为了克服近代自然法传统的原子化个体的困境,黑格尔将“伦理”作为社会整合的一种有效的概念工具。霍耐特认为,这一“伦理”构想包含一种主体间相互承认的理论。通过对黑格尔早期一系列文献(尤其是《伦理体系》)的重构性分析,霍耐特提炼出一种主体间性的社会哲学,即创造性地综合费希特的承认理论与霍布斯的斗争理论,进而形成一种“为承认而斗争”的社会理论模式。根据这一理论,主体间的冲突与承认,既是个体形成的中介,也是个体社会化的中介。但《伦理体系》未能充分阐述犯罪的动机问题,因而无法清晰地区分个体社会化过程的不同阶段所对应的承认关系结构。黑格尔的意识哲学转向虽然能更清晰地区分不同承认阶段中的个人概念,但由此付出的代价则是一种强的主体间性理论的逐渐消失。

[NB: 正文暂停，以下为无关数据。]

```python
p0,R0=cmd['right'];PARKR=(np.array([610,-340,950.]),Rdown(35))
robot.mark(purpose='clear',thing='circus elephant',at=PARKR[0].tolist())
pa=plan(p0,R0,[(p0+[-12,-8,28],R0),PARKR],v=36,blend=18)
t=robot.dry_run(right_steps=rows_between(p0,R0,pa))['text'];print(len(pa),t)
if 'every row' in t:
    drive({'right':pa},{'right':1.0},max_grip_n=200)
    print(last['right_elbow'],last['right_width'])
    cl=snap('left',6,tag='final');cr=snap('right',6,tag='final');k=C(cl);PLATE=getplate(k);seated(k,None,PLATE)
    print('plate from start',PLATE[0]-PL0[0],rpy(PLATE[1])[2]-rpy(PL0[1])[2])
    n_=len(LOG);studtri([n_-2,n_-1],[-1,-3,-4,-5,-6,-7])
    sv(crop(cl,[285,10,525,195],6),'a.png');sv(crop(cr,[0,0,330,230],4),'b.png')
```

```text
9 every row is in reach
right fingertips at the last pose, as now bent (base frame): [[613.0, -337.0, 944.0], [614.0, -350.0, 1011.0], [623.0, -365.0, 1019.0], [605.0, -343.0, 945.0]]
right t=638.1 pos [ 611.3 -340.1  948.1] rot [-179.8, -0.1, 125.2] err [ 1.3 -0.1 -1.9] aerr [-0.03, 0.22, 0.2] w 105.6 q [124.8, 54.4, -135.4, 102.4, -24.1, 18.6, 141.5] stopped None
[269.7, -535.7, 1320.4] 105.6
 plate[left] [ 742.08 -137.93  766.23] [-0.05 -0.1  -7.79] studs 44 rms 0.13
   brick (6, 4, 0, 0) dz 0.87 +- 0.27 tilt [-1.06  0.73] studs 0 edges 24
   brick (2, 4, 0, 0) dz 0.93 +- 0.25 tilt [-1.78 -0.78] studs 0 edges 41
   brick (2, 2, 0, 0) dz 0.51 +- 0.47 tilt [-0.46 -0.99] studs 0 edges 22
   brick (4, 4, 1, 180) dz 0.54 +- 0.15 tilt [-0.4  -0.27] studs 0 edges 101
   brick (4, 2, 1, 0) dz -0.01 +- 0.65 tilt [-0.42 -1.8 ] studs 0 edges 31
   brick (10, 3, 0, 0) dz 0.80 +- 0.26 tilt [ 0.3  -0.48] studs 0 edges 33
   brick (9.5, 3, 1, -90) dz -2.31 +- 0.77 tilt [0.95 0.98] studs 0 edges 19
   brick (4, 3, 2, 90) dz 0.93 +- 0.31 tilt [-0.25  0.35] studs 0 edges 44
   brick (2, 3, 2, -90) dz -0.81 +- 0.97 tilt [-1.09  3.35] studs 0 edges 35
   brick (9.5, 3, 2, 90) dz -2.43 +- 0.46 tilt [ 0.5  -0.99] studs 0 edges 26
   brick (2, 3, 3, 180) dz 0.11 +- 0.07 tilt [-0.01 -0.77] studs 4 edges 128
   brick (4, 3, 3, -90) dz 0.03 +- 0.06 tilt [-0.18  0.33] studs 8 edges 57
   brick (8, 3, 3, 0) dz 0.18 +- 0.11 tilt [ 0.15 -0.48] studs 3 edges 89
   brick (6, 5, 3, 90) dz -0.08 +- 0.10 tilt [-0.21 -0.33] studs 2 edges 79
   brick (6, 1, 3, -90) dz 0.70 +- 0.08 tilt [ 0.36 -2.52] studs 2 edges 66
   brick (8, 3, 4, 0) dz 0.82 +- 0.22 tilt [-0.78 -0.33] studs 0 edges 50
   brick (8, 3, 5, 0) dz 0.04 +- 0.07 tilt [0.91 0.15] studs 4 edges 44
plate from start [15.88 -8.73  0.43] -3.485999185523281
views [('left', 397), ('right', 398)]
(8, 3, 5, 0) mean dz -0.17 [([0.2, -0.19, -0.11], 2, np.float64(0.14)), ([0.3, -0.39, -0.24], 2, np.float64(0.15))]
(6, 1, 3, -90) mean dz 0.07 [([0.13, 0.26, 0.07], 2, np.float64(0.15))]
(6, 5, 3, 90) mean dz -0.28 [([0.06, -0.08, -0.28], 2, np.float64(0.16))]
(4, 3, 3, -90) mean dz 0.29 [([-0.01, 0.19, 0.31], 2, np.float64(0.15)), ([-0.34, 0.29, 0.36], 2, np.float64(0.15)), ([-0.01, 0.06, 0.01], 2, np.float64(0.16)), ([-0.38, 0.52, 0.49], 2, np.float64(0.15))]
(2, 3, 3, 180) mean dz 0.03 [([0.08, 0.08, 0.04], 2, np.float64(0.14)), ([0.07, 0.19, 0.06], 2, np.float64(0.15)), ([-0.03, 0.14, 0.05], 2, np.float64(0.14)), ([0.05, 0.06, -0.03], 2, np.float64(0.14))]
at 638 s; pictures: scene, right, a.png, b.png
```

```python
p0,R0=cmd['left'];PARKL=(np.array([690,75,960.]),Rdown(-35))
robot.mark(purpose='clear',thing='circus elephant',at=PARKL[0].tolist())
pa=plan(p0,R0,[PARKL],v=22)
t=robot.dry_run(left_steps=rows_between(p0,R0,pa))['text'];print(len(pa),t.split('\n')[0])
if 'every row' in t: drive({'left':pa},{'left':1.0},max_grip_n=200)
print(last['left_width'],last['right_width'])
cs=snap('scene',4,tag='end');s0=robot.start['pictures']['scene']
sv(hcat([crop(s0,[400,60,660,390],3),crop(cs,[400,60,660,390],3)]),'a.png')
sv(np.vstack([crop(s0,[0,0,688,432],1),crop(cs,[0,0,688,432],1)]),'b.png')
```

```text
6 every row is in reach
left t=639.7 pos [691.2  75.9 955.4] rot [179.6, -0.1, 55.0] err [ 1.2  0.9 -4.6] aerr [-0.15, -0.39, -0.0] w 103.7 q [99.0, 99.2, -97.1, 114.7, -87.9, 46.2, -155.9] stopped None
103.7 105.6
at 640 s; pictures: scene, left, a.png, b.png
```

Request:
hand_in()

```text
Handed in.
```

《为承认而斗争》是霍耐特的代表作,在该文本中,他系统性地陈述其“承认理论”。尽管承认理论吸收了诸多思想资源,但黑格尔无疑是最重要的来源之一。通过对黑格尔早期文本的重构性分析,霍耐特提炼出一种“为承认而斗争”的社会哲学模式。正是以这一模式为基础,他进一步发展出一种完备的承认理论,并使之成为当代批判理论的代表性观点之一。霍耐特试图从黑格尔对“伦理”(sittlichkeit)的论证中发掘出一种主体间的社会哲学,这种主体间的社会哲学能够克服近代自然法传统的原子化的个体主义。我们将从三个方面阐述霍耐特的重构步骤:(1)由于近代自然法传统陷入原子主义的陷阱,因而有必要提出一种新的社会哲学方案,即黑格尔论证的“伦理”或“伦理总体”构想;(2)在《伦理体系》中,黑格尔描述个体逐渐摆脱自然性而实现社会化的过程,一些原初的承认关系结构在个体社会化这一过程中逐渐地呈现出来;(3) 犯罪作为伦理总体发展的一个关键环节,对个体的形成以及个体的社会化起到双重的积极建构作用,但由于黑格尔缺乏对于犯罪动机的清晰阐述,因而无法进一步展现个体社会化的不同阶段对应的承认关系结构,并且随着黑格尔在耶拿时期的意识哲学转向,这一具有原创性的主体间进路逐渐被遮蔽。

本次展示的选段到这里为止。